Никогда ни у кого не было ни своей кухни, ни своей ванны, но никто не соблазняется. Никто не берет ордеров. Коммунальная двенадцатикомнатная квартира становится коммуной. Жильцы приносят друг другу продукты, ухаживают за больными, одинокими, присматривают за детьми.
Как просто и как счастливо, оказывается, можно жить!
В доме отключают воду, затем электричество, газ…
Остальные этажи выселены.
Но вот выявляется первый предатель. Все разваливается.
…Не забыть этого чувства семьи человеческой, солидарности. С тех пор ищу его всюду, тоскую по нему. Как тоскуют по родине.
Глава двадцать третья
Пламя свечи клонилось на сквозняке. Видимо, в храме где-то были приоткрыты окна.
Я стоял, стиснутый людьми, и сквозь слезы смотрел вперёд, туда, где у алтаря под большим изображением Христа трепетала и моя свеча.
«Господи, прости моей маме её грехи, упокой её в Царствии Своем Небесном», — повторял и повторял слова, которым научила Наденька.
Торжественно и непонятно звучал невидимый хор.
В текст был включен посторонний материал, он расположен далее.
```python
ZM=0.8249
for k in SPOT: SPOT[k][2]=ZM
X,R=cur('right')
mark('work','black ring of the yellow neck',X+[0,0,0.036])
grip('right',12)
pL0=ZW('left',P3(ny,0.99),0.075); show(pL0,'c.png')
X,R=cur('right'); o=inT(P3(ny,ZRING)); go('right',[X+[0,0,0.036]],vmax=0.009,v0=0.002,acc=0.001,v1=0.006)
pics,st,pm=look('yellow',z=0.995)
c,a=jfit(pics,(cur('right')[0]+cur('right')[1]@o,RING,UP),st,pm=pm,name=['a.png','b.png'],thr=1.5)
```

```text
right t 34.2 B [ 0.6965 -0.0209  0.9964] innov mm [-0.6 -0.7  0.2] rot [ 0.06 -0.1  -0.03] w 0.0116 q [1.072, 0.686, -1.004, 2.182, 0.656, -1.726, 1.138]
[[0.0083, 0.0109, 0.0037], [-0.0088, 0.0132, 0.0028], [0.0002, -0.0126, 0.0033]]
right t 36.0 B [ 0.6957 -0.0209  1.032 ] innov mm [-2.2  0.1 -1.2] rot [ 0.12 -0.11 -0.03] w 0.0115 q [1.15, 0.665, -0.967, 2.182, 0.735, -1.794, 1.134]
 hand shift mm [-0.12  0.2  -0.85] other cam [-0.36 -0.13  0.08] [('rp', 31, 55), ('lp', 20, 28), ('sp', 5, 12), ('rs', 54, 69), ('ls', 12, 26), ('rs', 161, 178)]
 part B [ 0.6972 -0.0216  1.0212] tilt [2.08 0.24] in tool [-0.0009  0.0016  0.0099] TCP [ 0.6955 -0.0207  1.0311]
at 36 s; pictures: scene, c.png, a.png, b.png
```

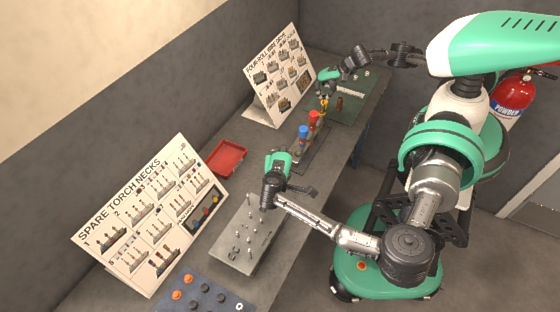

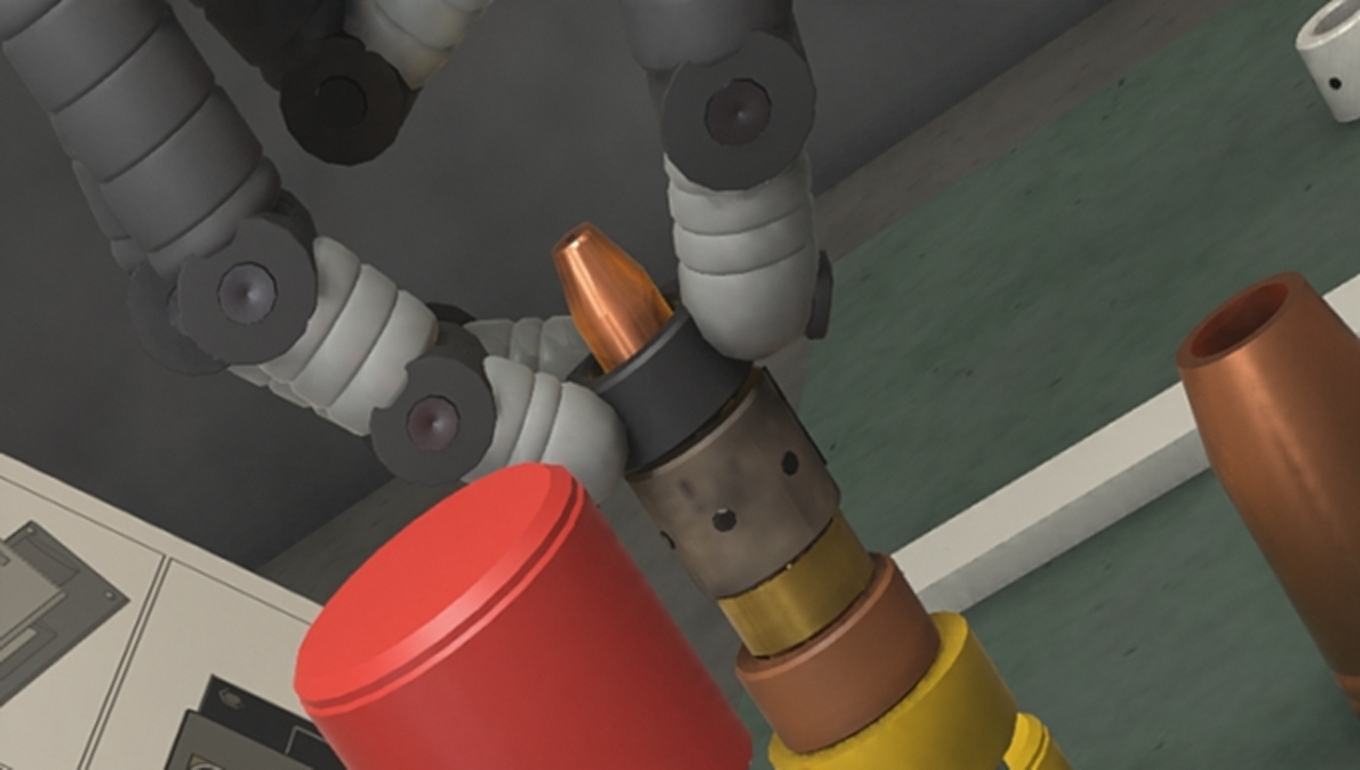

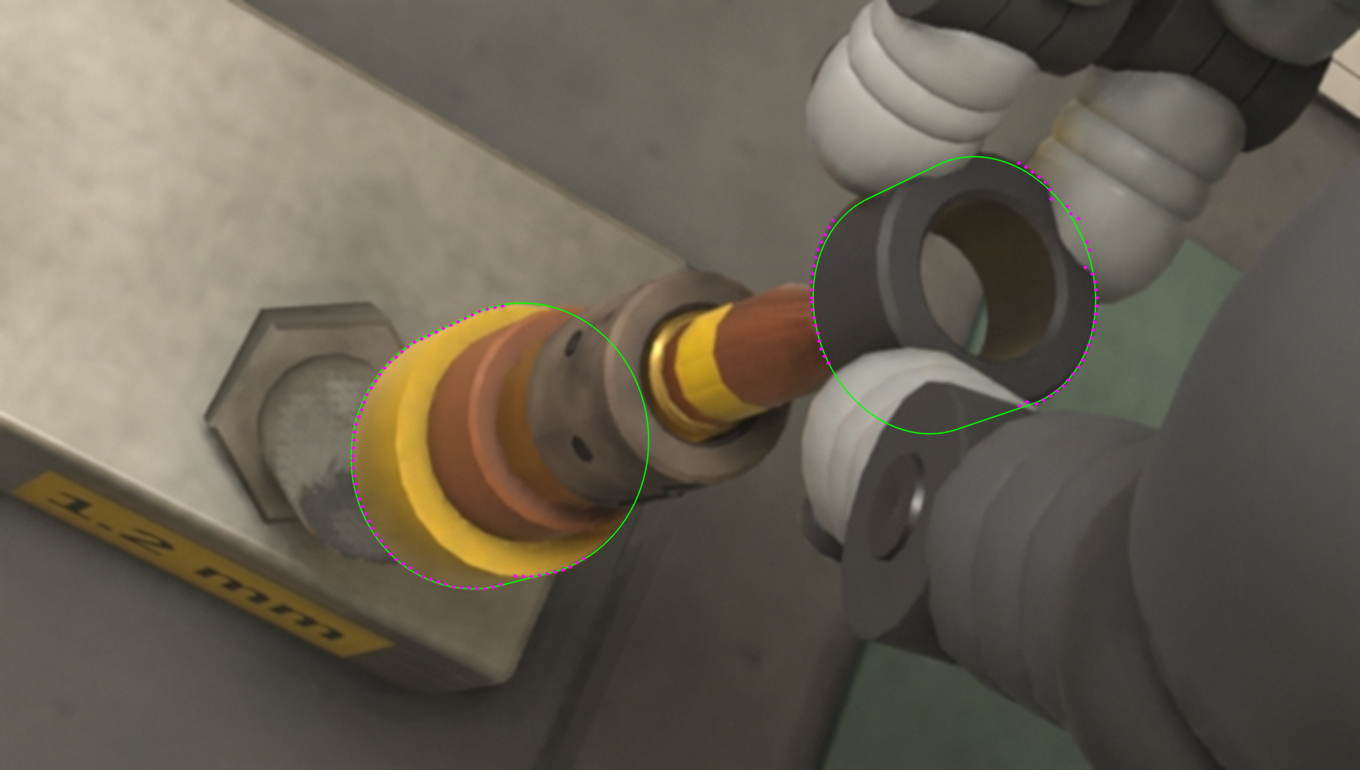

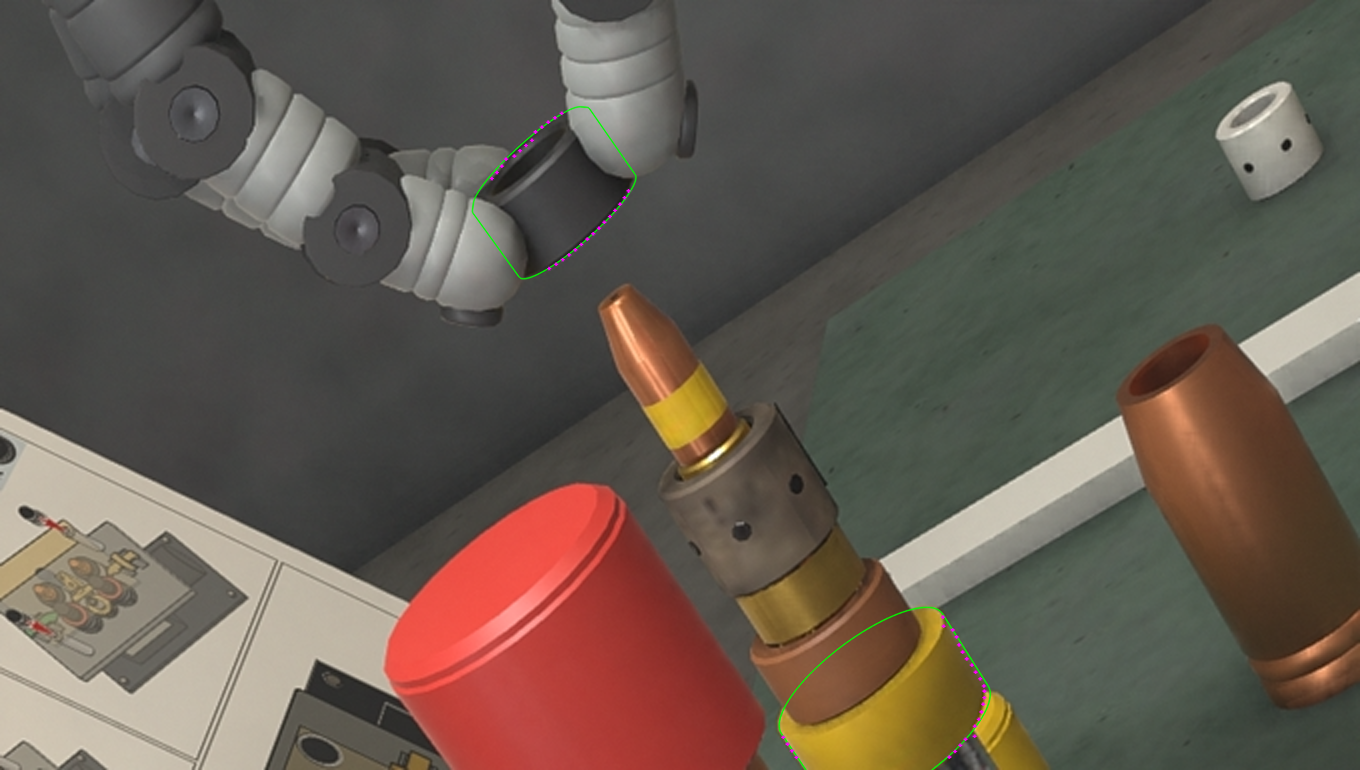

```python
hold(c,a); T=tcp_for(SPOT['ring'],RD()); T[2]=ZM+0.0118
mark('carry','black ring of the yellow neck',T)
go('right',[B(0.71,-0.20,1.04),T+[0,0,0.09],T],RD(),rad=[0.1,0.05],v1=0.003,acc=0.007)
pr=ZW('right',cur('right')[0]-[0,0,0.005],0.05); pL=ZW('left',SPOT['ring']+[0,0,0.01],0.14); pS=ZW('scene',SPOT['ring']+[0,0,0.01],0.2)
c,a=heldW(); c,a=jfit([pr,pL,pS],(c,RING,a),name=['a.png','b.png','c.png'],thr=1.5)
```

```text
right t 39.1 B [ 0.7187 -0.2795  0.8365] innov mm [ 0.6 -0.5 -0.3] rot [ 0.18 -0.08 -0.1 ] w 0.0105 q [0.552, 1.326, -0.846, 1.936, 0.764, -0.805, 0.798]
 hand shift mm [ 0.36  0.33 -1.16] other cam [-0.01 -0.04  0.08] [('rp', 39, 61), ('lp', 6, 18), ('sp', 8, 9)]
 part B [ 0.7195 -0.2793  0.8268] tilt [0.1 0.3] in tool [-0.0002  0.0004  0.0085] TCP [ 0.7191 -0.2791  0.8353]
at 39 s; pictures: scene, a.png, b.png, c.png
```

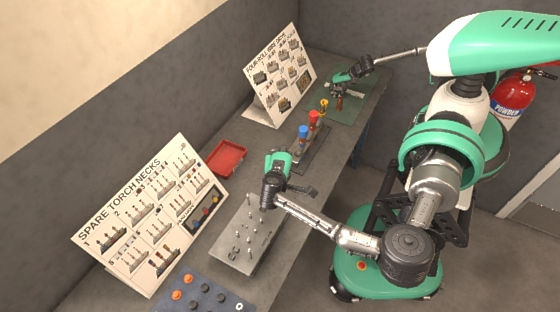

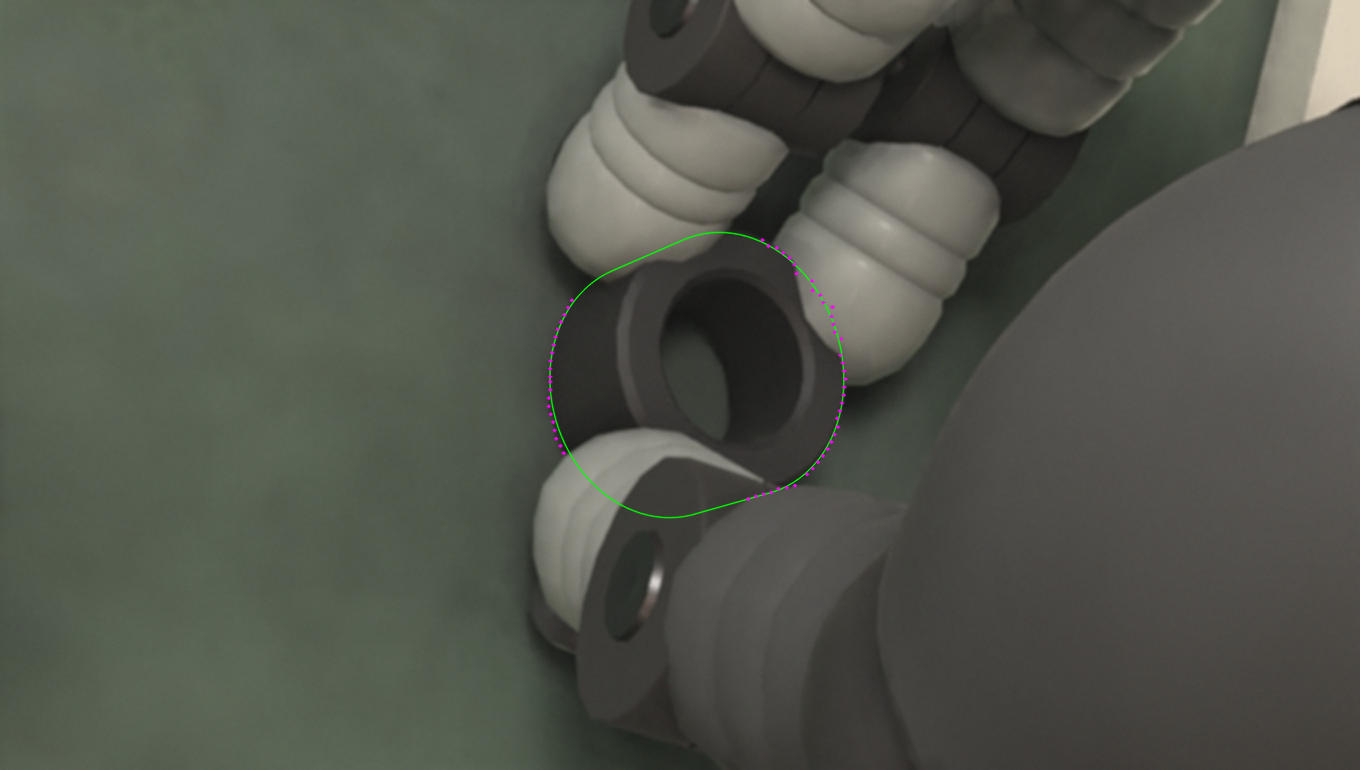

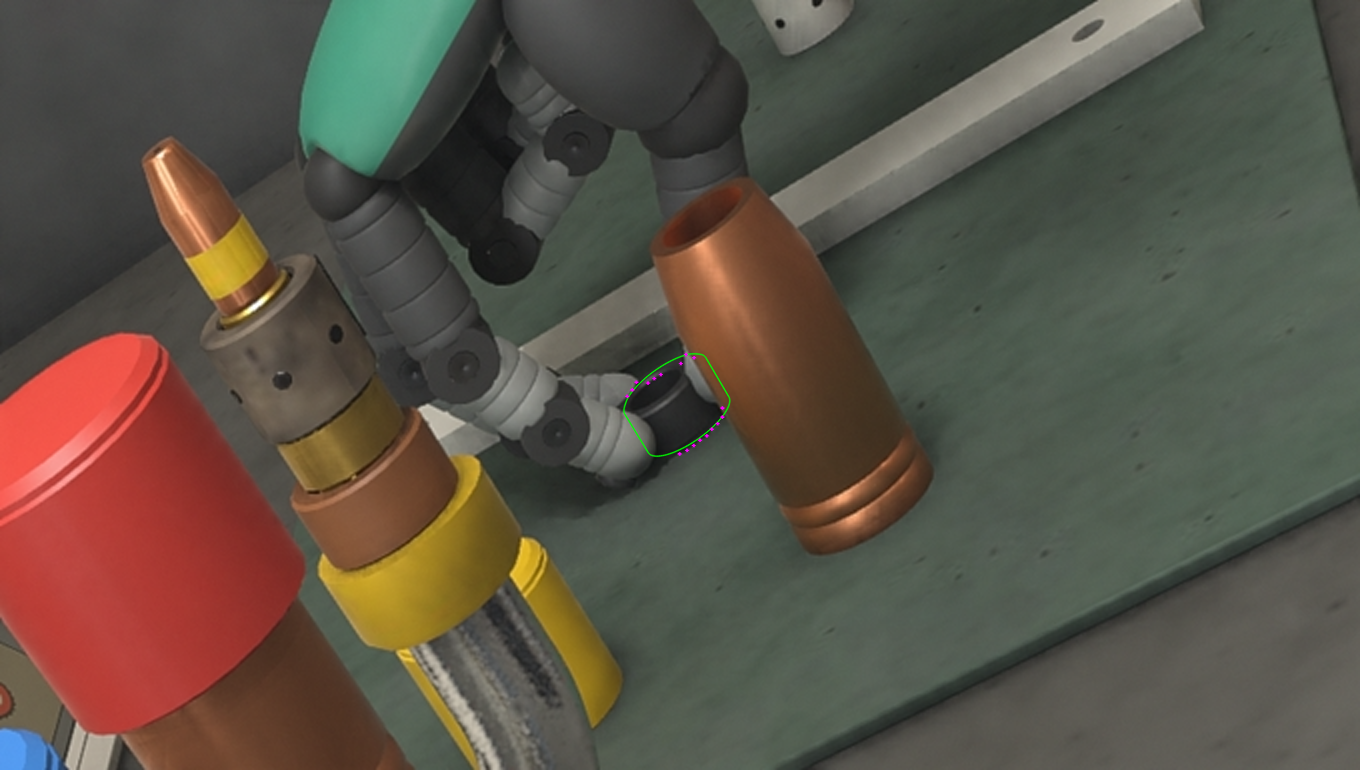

Теперь я не жалел, что пришёл сюда, поддался на уговоры Наденьки. Что-то во мне размягчалось, оттаивало. Я видел людские головы, свечи, иконы. И в то же время прямо перед собой — глаза матери. Казалось, они смотрели с печалью.
«Мамочка моя, бедная, если Бог есть, пусть Он дарует тебе жизнь вечную, не беспокойся обо мне и прости за то, что я не дал тебе радости…» Кто-то дёрнул за рукав, потащил в сторону.
Вдоль стены, помахивая дымящимся кадилом, шёл священник. Высокий, холёный, с выдающимся вперёд животом, он нёс себя в освободившемся пространстве, ни на кого не глядя.
— Поклониться надо батюшке, — шепнул чей-то голос. Я склонил голову. Вдохнул прекрасный, ни на что другое не похожий запах ладана.
Исчезли материнские глаза. Исчезло состояние, в котором я был только что.
Поискал глазами Наденьку. И не увидел её. Храм был полон женщин. В основном пожилых, старых. Что-то убогое было в их облике. «Убогое, — подумал я. — У–Бога».
Посмотрел наверх, на изображение сидящего средь облаков благостного седобородого дедушки с широко раскинутыми руками.
«Ну хорошо, символ, — думал я. — Но зачем сейчас, в канун двадцать первого века, молиться на старославянском? Нарочно? Чтоб было меньше понятно?»